Это было в том городе, где они жили в подвале. Папа спал в гостиной, а ей досталась единственная спальня. Плита, холодильник и кухонная раковина тоже стояли в гостиной. А наверху жил маленький мальчик. Они пытались играть во дворе вместе, но он постоянно плакал. Как-то раз его унесли наверх только из-за кошачьей царапины. Когда родители забрали его, Джинни осталась во дворе одна; за большой угольной ямой среди цветочных горшков она принялась строить город для своего игрушечного кролика, гадая, не умрет ли от царапины ее товарищ по играм.

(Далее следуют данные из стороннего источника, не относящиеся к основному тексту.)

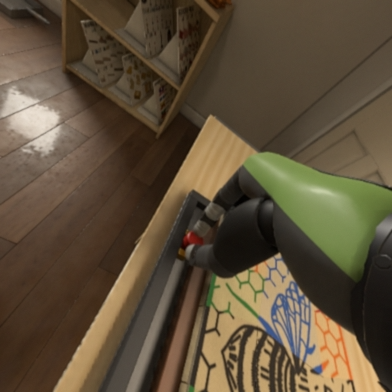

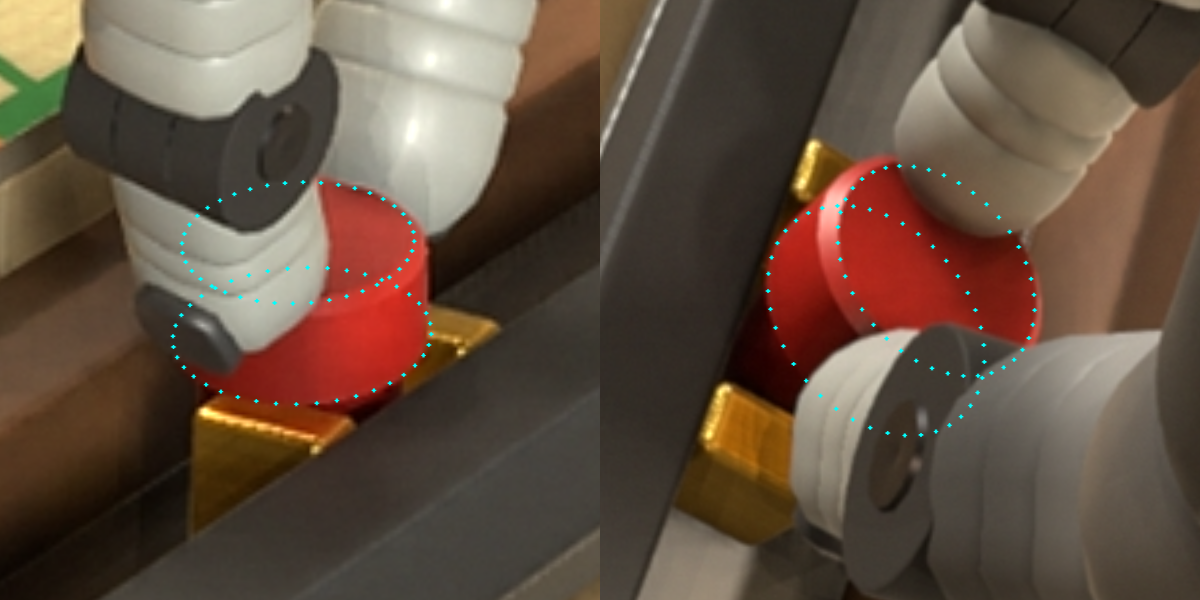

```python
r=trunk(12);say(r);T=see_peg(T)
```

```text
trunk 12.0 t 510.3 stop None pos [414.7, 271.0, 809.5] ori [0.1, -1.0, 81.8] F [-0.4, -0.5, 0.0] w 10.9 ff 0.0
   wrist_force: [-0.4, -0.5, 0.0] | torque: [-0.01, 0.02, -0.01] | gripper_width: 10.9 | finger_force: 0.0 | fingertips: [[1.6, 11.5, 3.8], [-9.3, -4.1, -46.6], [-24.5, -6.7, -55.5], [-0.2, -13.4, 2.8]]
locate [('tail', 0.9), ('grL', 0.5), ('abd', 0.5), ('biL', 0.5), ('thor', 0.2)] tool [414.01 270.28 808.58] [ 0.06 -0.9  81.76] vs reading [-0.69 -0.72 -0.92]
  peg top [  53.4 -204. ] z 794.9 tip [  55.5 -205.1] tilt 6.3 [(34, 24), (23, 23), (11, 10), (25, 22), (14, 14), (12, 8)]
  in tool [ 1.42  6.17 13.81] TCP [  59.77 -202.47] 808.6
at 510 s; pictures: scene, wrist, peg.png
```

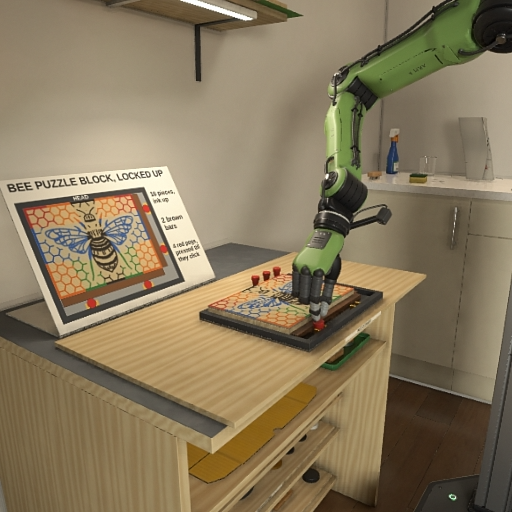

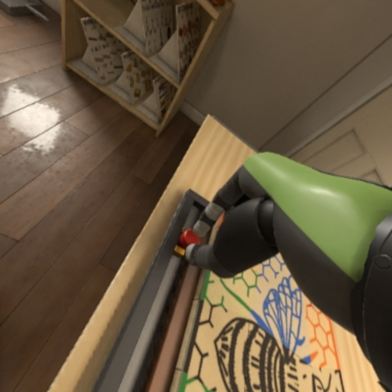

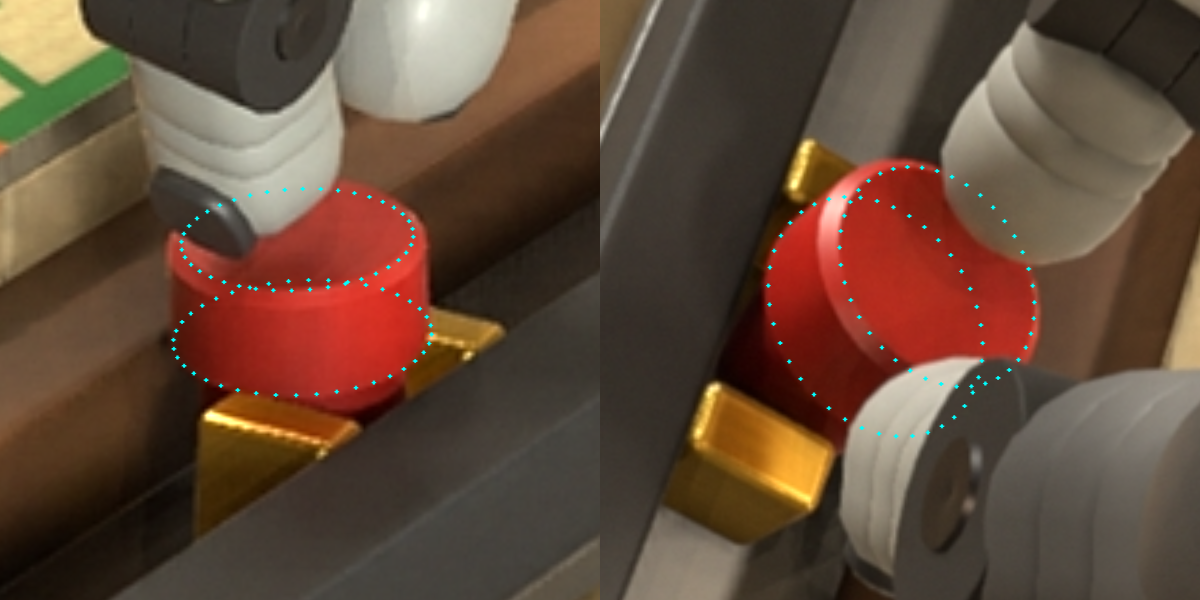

В другой школе все должны были носить темно-зеленую форму и соломенные шляпы, которые удерживала на голове только тугая резинка под подбородком. Чтобы попасть на площадку для игр, нужно было пройти две улицы, поэтому учителя выстраивали их парами и требовали держаться за руки. Джинни в пару всегда доставалась девочка по имени Джеки, которая вечно отпускала ее руку, пока учительница не заметила этого и не отругала ее.